By Christin Senior | January 24, 2022 11:45 am

As the COVID-19 pandemic continues to highlight racial disparities in healthcare, physicians and other providers play a key role in helping patients overcome barriers to care, an international emergency medicine expert told participants at the 11th annual UCF Global Health Conference Jan. 15.

“The pandemic has revealed some less-than-appealing things about our healthcare system, being one that leaves racial and ethnic minorities as well as others at the brunt of disparate health outcomes,” said Dr. Christine Ngaruiya, assistant professor of global health and international emergency medicine at Yale School of Medicine, who served as the event’s keynote speaker.  “It is important for us to identify that race is actually not a risk factor in and of itself, but rather the systems around race that confer those differences in outcomes and access to care.” 

She urged over 250 interdisciplinary healthcare students, faculty, practitioners and volunteers from all over the U.S. who attended the conference to be mindful of microaggressions – communications that demean a person’s identity – and how they can impact patient outcomes. She also encouraged participants to find new, impactful ways to promote healthcare access and equity, both locally and globally. 

“It’s so important for us, especially as healthcare workers, to confront these issues with an open mind, including addressing some of the contributors to what got us here today,” she said. 

Organized by the College of Medicine student group MedPACt (Medical Students Providing Across Continents), this year’s theme was Healthcare Activism & The New Scope of Practice.
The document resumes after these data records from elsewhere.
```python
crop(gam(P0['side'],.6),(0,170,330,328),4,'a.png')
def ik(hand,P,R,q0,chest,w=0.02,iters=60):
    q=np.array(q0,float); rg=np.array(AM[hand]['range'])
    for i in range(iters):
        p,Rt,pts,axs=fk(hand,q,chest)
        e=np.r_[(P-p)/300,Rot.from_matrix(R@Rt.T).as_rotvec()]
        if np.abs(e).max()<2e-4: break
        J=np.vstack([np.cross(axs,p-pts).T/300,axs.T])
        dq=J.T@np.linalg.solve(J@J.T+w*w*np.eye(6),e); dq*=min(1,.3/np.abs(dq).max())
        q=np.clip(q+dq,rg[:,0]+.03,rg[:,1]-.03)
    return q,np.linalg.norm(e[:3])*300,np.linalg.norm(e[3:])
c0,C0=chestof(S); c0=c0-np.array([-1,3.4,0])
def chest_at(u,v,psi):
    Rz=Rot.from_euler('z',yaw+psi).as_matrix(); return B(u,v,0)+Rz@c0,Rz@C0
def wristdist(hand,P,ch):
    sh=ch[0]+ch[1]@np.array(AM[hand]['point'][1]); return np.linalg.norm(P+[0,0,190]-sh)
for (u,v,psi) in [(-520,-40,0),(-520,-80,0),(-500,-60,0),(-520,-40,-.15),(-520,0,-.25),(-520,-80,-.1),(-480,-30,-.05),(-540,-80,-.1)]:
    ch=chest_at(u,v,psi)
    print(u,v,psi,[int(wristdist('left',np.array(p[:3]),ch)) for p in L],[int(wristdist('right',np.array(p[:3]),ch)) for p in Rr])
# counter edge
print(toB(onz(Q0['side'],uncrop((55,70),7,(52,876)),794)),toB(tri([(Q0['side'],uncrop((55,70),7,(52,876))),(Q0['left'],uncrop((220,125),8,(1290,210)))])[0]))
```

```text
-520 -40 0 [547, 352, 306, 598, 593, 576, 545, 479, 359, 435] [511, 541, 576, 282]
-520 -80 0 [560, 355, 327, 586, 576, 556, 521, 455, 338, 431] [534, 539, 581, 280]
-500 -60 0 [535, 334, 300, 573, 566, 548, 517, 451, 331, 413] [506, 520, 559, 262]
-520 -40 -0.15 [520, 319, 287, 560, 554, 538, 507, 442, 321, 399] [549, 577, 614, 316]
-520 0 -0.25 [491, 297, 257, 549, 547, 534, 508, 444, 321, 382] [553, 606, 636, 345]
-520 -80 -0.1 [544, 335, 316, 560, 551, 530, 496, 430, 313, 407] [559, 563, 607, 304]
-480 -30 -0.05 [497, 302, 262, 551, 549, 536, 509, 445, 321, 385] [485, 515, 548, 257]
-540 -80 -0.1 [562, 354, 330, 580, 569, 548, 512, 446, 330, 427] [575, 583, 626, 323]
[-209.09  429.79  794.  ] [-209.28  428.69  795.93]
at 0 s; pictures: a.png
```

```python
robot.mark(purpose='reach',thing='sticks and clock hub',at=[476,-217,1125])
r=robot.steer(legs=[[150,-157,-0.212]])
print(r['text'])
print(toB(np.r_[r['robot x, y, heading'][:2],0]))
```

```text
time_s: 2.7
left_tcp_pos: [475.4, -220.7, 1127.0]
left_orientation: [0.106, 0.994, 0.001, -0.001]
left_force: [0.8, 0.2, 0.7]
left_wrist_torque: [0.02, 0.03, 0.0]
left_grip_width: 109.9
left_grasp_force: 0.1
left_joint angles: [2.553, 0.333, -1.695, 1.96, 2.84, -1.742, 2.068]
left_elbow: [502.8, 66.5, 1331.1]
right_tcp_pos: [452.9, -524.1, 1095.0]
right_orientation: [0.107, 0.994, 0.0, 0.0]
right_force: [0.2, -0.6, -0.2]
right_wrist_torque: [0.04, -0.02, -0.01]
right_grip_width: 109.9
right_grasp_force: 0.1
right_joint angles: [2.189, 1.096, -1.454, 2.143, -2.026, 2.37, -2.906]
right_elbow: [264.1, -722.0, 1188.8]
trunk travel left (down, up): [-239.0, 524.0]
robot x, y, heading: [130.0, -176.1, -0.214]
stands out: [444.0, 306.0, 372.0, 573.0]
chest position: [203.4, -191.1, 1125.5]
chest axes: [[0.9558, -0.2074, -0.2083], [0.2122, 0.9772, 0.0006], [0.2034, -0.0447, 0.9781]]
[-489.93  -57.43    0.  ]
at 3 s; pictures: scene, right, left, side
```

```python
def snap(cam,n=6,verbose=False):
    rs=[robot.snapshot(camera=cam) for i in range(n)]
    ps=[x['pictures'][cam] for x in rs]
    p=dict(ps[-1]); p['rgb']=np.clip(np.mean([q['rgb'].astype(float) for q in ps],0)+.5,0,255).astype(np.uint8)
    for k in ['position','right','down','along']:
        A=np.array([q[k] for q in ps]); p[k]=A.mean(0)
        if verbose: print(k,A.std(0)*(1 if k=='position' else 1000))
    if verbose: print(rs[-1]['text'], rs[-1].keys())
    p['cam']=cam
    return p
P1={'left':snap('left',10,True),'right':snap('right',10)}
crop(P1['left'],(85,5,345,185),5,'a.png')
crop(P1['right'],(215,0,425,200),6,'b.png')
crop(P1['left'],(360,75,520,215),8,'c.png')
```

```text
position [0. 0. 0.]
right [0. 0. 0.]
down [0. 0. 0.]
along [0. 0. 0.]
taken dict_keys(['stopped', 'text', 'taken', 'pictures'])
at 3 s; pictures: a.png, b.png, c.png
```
Organizers hoped to hold a hybrid event – with both in-person and online activities — but decided to transition to a fully virtual event just two weeks ago because of increasing COVID-19 infections across the community.

Though virtual, the conference maintained many of its traditional features, including small breakout workshops on topics such as human trafficking, limitations to access in reproductive care, and COVID-19 outreach. It also featured research — 56 posters and 5 oral presentations. 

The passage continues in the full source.